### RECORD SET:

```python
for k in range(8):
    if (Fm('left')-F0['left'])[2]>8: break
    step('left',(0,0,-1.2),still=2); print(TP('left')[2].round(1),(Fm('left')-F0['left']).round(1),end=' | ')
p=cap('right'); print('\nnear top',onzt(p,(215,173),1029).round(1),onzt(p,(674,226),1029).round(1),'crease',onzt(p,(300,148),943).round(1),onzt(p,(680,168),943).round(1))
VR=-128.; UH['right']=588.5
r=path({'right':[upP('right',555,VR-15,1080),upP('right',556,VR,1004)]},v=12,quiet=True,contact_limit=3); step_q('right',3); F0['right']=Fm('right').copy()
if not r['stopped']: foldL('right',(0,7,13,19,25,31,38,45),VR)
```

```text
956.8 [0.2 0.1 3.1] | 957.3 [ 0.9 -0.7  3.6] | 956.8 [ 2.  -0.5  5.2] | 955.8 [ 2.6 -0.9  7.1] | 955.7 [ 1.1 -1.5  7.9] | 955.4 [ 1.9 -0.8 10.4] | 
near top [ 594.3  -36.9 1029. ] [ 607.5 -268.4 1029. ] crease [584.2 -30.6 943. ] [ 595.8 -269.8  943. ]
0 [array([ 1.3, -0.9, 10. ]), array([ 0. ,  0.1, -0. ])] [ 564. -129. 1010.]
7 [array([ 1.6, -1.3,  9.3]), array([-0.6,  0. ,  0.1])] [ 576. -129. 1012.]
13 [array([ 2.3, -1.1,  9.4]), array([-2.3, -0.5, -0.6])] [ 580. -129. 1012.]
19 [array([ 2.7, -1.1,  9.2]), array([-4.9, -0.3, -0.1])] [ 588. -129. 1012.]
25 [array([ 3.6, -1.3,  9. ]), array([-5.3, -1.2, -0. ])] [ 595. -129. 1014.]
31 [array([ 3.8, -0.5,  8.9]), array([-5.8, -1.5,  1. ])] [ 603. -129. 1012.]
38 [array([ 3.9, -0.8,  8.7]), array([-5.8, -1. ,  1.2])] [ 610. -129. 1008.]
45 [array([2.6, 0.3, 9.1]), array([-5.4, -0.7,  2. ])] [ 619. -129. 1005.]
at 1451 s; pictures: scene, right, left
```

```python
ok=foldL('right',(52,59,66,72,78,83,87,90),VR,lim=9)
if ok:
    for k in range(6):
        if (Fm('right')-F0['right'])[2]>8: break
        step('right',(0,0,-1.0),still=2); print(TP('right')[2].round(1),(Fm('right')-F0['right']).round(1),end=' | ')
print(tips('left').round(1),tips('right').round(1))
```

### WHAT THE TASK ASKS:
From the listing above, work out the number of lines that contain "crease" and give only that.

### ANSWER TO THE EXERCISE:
2